We are not speaking of ethnicity. Whatever can be said of a race or a nation, whatever characteristics it is perceived to have, cannot be ascribed to any individual member of it. But a culture is made of religion, custom and tradition. It is what the majority accept, enact, continue, and hand on. And a culture that subjugates women; that beats the Koran into children; that tortures prisoners as a matter of routine; that sends children walking over minefields (as was done in the Iran-Iraq war); that uses children, civilians, hospital patients as human shields, is vicious, uncivilized, and needs to be completely changed.

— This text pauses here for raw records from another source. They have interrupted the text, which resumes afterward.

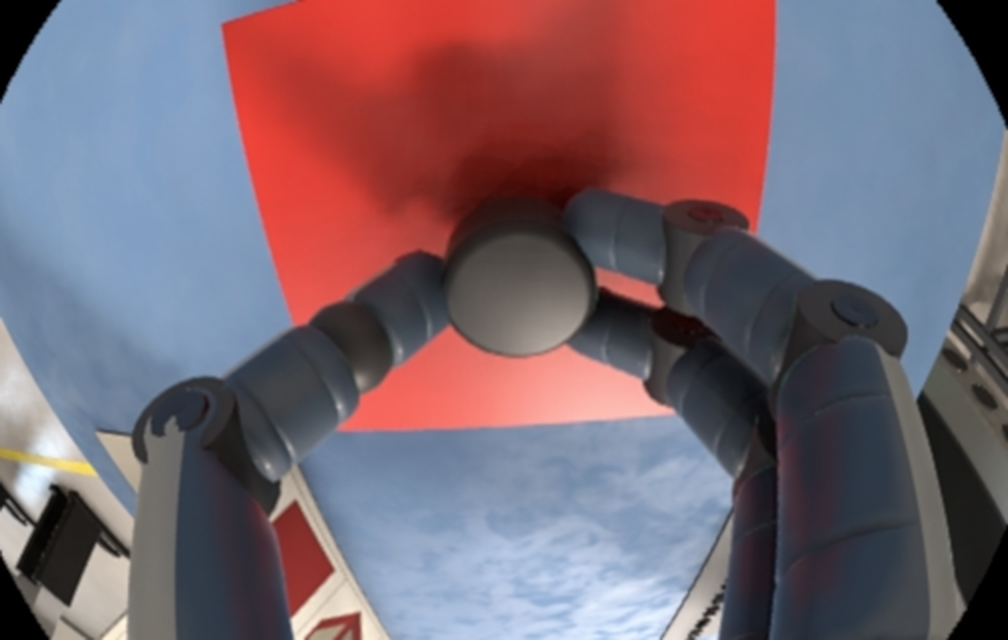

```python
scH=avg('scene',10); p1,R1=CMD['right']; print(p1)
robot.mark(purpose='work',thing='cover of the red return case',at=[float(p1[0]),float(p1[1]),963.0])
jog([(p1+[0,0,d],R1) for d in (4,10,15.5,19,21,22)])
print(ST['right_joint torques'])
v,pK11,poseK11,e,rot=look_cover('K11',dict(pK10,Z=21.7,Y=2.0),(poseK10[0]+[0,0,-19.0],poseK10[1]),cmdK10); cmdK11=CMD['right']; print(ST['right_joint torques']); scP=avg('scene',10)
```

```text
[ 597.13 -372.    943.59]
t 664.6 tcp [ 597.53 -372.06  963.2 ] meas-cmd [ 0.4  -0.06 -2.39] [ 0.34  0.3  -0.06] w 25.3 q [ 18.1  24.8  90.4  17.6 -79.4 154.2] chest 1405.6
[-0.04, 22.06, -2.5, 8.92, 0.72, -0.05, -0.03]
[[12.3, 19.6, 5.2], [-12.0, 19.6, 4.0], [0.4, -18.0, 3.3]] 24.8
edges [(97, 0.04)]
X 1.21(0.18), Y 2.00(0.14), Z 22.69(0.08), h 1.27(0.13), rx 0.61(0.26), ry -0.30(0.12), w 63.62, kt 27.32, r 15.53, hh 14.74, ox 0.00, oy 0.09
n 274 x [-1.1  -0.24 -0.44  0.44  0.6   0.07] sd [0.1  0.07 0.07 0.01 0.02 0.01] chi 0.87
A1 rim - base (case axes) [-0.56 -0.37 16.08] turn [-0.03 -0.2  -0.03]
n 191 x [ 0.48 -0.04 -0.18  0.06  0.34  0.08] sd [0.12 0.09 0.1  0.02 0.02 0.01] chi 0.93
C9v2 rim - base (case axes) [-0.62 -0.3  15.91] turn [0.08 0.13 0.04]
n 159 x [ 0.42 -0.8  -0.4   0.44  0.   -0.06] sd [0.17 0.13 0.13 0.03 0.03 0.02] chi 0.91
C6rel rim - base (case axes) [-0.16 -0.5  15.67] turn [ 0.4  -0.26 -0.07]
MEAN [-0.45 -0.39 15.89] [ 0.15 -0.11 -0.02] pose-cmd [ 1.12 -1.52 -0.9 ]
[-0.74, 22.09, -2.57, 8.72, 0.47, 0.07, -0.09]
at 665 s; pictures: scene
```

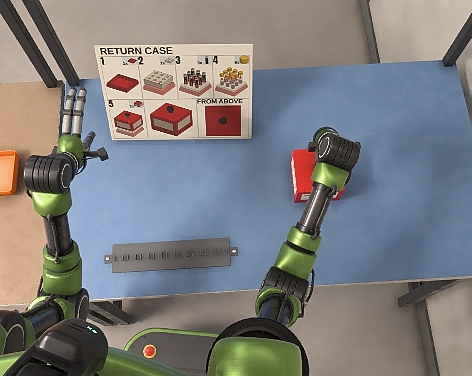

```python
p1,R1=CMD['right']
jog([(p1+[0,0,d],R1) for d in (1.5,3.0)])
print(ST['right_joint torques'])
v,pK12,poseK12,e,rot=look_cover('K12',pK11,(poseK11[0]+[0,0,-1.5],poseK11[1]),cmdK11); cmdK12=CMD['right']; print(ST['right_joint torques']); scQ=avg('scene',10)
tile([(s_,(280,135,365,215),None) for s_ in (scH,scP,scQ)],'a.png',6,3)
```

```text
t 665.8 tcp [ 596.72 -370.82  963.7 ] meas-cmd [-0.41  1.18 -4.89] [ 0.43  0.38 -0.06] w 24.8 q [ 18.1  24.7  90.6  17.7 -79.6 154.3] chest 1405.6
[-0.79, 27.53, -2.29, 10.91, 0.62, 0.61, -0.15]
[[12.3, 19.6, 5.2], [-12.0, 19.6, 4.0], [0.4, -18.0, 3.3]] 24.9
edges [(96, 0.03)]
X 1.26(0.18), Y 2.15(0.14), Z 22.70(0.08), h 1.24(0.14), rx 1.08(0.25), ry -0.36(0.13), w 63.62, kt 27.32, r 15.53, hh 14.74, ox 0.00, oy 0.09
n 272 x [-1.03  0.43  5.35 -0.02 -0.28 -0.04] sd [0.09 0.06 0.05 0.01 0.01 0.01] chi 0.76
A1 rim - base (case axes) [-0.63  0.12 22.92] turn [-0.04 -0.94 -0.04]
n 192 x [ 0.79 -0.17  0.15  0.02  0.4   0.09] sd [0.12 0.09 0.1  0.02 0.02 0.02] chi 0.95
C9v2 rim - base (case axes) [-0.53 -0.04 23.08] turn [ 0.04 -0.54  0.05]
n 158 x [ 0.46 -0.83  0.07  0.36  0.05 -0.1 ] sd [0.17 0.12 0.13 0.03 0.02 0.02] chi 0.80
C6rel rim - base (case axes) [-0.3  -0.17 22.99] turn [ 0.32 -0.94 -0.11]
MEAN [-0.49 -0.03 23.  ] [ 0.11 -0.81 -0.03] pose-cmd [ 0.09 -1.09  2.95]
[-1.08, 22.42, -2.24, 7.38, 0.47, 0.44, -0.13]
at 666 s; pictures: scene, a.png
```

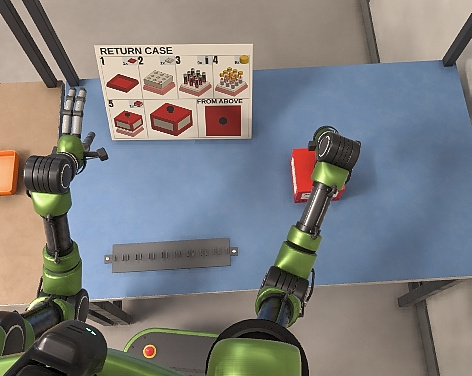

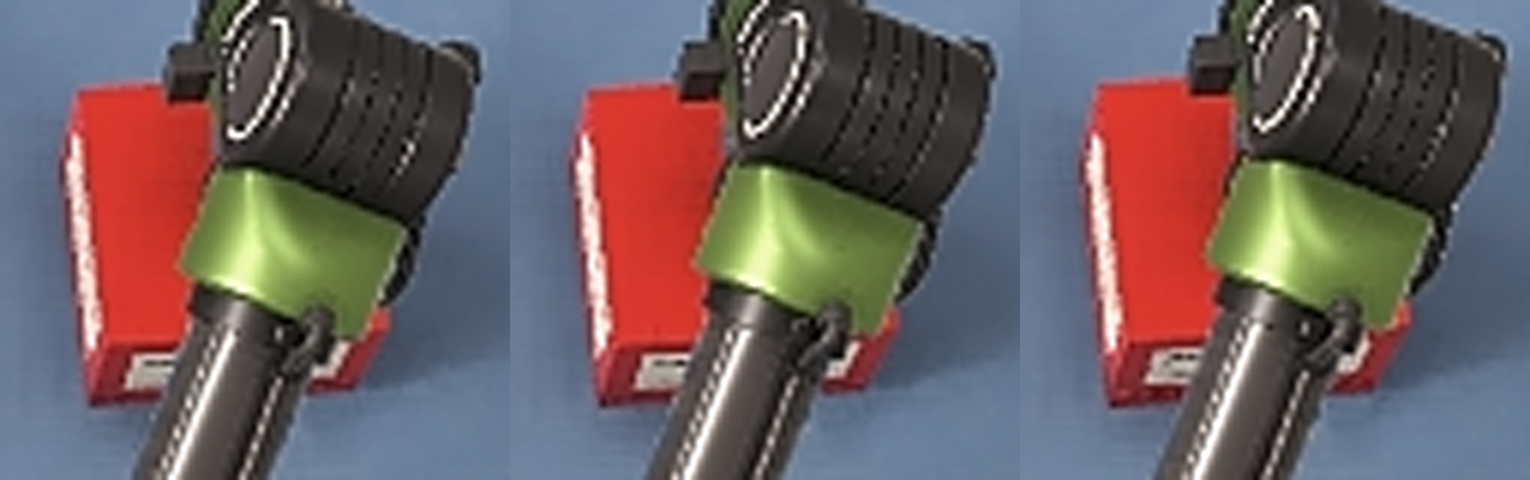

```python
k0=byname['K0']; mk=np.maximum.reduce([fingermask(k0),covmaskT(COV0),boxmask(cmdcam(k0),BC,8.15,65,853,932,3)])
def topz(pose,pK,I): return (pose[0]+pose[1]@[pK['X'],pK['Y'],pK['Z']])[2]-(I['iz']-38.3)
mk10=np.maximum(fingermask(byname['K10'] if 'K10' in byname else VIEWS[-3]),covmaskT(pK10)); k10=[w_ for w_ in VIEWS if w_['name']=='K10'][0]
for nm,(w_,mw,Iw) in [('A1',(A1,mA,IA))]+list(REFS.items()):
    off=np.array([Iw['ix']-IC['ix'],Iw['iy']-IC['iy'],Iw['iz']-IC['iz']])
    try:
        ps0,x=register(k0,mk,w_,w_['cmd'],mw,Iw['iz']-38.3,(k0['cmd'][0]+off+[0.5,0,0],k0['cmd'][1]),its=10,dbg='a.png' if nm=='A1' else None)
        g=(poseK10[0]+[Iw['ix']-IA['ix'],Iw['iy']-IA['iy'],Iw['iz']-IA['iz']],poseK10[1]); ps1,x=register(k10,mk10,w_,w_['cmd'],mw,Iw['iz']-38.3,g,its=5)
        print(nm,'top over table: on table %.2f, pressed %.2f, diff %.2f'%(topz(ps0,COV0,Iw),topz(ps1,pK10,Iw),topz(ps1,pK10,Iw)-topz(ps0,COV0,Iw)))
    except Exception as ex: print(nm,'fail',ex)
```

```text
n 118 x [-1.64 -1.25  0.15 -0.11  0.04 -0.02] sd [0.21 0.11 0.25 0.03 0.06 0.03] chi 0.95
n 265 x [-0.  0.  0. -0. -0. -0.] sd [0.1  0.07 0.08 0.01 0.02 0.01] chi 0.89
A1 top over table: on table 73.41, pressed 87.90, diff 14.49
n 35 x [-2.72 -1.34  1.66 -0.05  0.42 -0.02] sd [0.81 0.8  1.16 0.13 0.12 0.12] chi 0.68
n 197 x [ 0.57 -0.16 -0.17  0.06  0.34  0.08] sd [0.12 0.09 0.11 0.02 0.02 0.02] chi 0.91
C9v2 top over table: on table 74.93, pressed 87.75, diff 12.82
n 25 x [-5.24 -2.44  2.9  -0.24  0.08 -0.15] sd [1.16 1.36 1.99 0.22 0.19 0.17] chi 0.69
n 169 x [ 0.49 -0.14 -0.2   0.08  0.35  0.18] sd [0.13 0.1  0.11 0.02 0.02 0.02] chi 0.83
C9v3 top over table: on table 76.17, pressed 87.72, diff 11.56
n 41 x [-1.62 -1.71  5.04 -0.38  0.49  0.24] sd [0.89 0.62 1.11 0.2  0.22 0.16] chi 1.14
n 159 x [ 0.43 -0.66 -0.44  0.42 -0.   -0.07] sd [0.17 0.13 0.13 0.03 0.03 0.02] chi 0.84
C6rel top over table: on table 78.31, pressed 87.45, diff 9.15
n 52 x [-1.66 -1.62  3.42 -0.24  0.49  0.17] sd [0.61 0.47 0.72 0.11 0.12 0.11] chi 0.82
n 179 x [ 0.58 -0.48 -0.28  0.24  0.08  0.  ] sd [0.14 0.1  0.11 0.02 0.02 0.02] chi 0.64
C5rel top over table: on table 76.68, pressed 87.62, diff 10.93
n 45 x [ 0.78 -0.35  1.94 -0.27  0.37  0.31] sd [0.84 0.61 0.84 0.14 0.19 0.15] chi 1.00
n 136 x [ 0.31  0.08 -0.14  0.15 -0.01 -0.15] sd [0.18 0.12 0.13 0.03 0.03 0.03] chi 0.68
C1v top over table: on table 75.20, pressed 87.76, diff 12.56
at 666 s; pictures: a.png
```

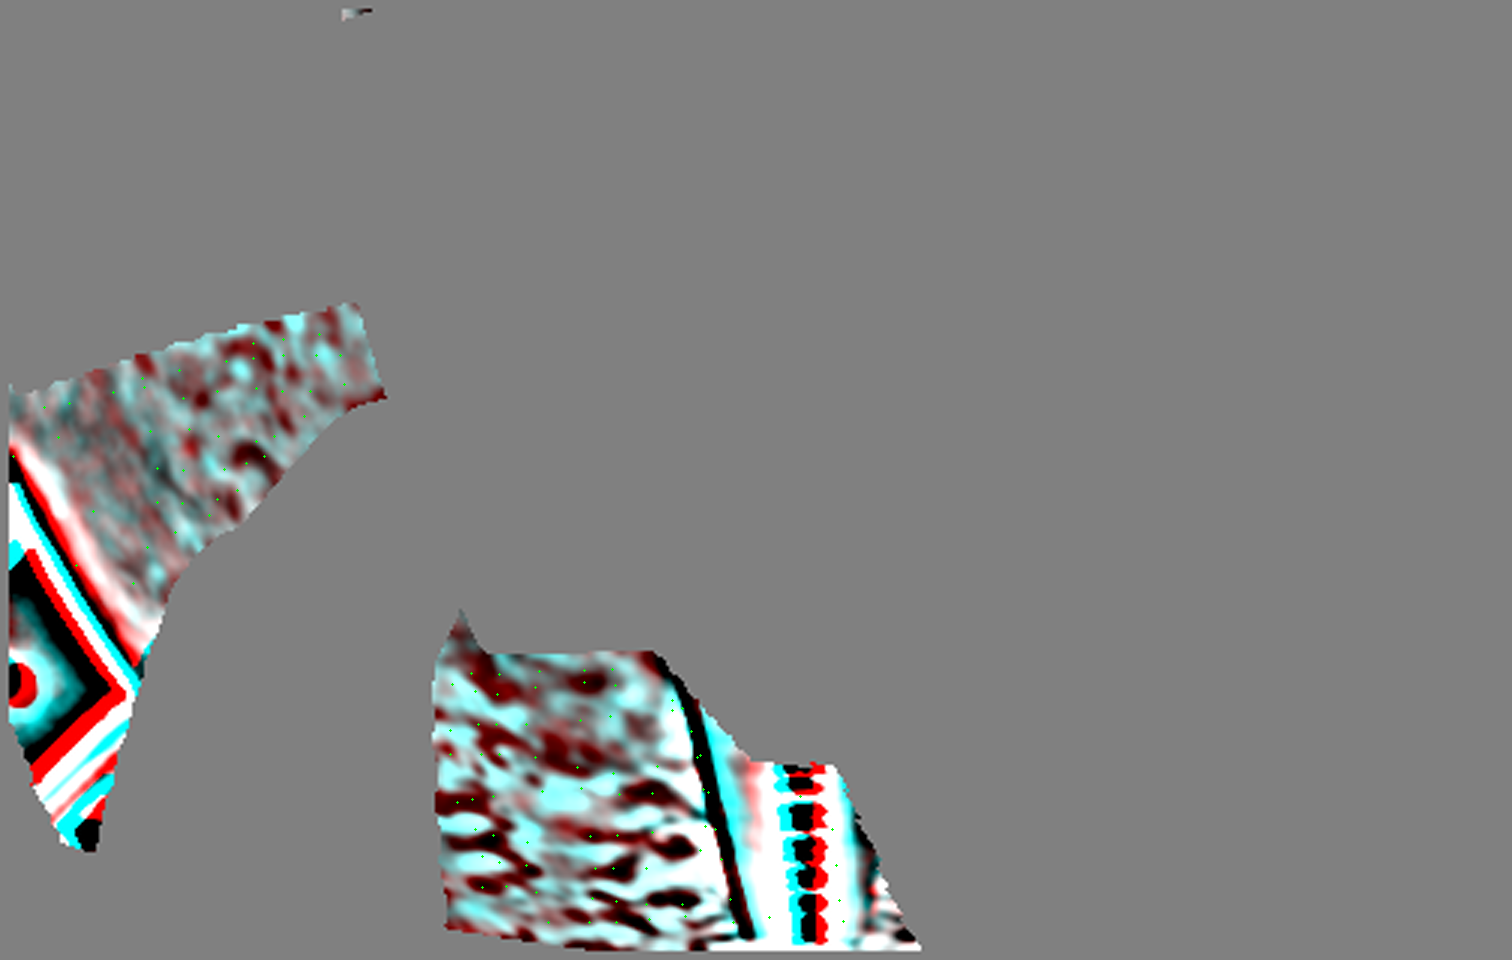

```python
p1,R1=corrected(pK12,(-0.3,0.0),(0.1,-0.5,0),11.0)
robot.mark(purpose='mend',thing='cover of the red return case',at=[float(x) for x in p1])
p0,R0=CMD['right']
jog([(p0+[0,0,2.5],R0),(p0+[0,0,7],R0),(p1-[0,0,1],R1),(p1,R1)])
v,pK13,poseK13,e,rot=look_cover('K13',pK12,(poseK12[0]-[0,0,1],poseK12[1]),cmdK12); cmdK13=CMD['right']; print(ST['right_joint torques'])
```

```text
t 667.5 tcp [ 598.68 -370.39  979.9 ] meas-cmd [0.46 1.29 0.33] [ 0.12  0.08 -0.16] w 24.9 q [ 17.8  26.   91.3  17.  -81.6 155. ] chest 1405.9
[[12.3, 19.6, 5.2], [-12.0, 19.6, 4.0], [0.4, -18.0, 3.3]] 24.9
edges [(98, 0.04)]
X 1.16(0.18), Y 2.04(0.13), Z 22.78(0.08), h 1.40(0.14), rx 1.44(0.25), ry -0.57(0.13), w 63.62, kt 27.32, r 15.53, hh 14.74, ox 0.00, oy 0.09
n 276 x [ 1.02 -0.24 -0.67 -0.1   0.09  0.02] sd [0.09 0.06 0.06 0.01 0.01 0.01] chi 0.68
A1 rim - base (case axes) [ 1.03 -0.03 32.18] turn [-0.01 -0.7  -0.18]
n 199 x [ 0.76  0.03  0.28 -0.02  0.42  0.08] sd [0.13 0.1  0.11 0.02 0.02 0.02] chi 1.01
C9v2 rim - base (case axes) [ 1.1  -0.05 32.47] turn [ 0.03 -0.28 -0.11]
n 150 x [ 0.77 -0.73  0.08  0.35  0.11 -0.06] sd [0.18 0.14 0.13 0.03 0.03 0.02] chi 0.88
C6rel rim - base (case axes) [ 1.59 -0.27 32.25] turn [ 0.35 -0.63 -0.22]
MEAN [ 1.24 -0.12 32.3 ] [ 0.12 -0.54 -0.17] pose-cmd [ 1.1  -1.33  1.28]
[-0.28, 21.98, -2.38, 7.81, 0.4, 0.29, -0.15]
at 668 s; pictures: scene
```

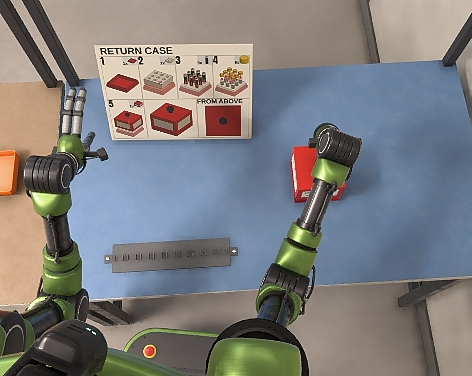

We do not condone the murder of Vittorio Arrigoni. We are distressed that he was tortured. He was wrong and foolish, he assisted terrorists, and failed to see that the regime he supported was cruel and unjust. Like all his fellow members of ISM, he was blind to the fact that America and Israel, among a minority of countries, genuinely strive for freedom and justice in a dangerous world. He and all those who have lived safely in Western countries and go to places like Gaza to prove their moral superiority, to serve a cause they little understand in societies where quite different ways prevail, seem to expect to be privileged, exempt from the practices they excuse. If they find they are not exempt, that their grand moral gestures are not appreciated, that they are not seen as heroes but as foreign interferers, and are treated in the customary way, they ought to blame themselves. But we don’t think they will.
Is ISM likely to draw the right conclusions from the death of Vittorio Arrigoni, and disband? Probably not. If experience is no cure for foolishness, nothing is.